I've got three younger brothers, and the thought of them opening it up absolutely mortified me. I added another snap on my Story that just said, "Sorry, Snapchat-fraped", but I'm almost certain no one believed me. That was six months ago now, and I still haven't returned home to visit the family. I'm going to let it die down a little bit more.

Antoine, 28

Remember when everyone was really into Game of Thrones? Not me. I thought it was shitty. I hate fantasy crap and I can just use the internet for nudity, so it's really not my thing. However, a few years back there was an episode where all these characters got brutally murdered at this wedding. It was apparently a big deal, and everyone at work was like, "Woah, woah. Don't tell me what happened last night. I haven't watched it yet," when anyone mentioned the show.

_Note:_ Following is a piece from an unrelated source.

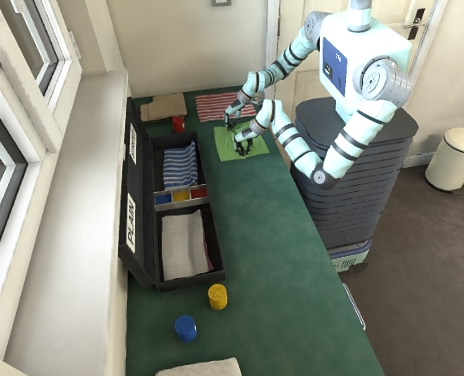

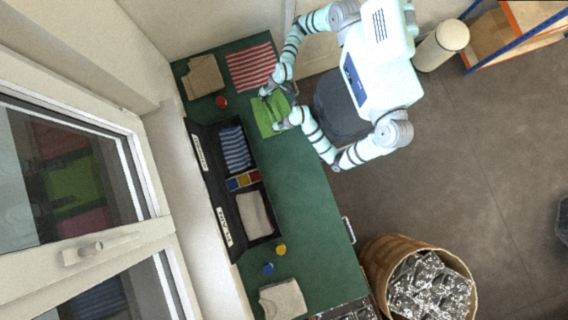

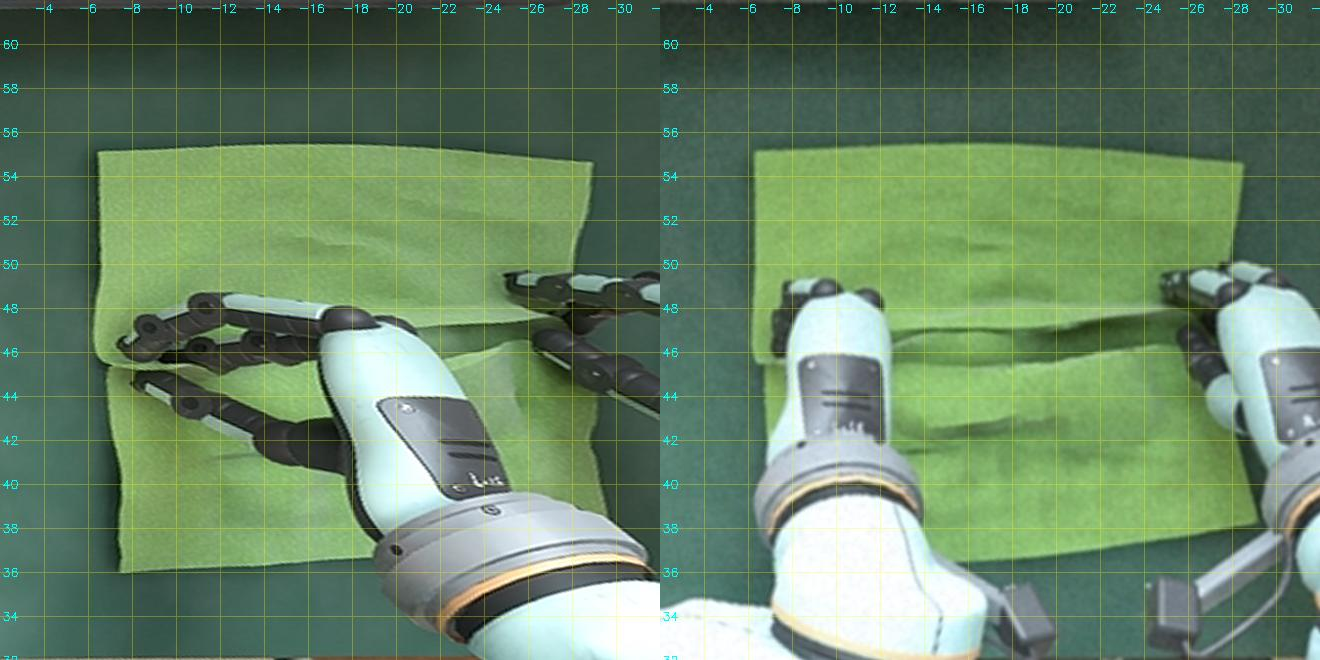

Intrigued, I watched the scene at work. It was pretty good actually – lots of blood and gore and whatnot. Then I had an idea. For a laugh, I pulled everyone into a meeting and loaded up the projector thingy we have. I'm pretty high up at my company, so no one really bats an eye if I call meetings. As soon as everyone was sitting down, I whacked on the scene right when all the people start getting killed. Man, everyone was so pissed, it was like I ruined that film where Bruce Willis is dead all along or something. One dude looked like he was going to cry. Another said he didn't mind, because he'd read all the books so he knew it would happen, which made me quietly furious.

Still, it totally ruined everyone's day. Later that night I was telling my dad about it over Whatsapp. He agreed it was an ingenious prank. But this was after I'd accidentally sent the text detailing my scheme to my girlfriend, not dad. She loved GoT and hadn't watched it either. She was pissed, and was even more disturbed by the fact I'd go out of my way to ruin a small pleasure of so many people who work for me. She was so disturbed in fact that she demanded we go on a break, claiming she couldn't be with 'that sort of person.'

She dumped me for real about a week later.

Denise, 25

This isn't really a 'that wasn't meant for you' story, but the phrase does pop up. I used to work in a bar and my boss was the worst: constantly withholding pay, reducing hours, asking us to show up for a shift then sending us home because we 'weren't needed', all that stuff.

She was also an idiot. She'd make wild claims, like how she invented the word 'ting' (as in 'thing'), or how drinking tap water made you infertile. Whenever she was on your shift she made you want to claw your eyes out. Still, my hatred of her was shared among all the staff, so we banded together to bully her in our own subtle way.

By subtle, I mean we'd take it in turns to send our boss texts along the lines of "the flat's on fire, come quick!", "Danny is cheating on you with the girl who works at Londis" or "nice to meet you the other night. Thanks for your credit card number", which we'd soon follow up with a "Sorry, that wasn't meant for you."

And by soon, I mean the end of her shift. If you sent a particularly good one just as she clocked on, you could keep her in a controlled state of mild panic until you went home. It made pulling pints a lot easier.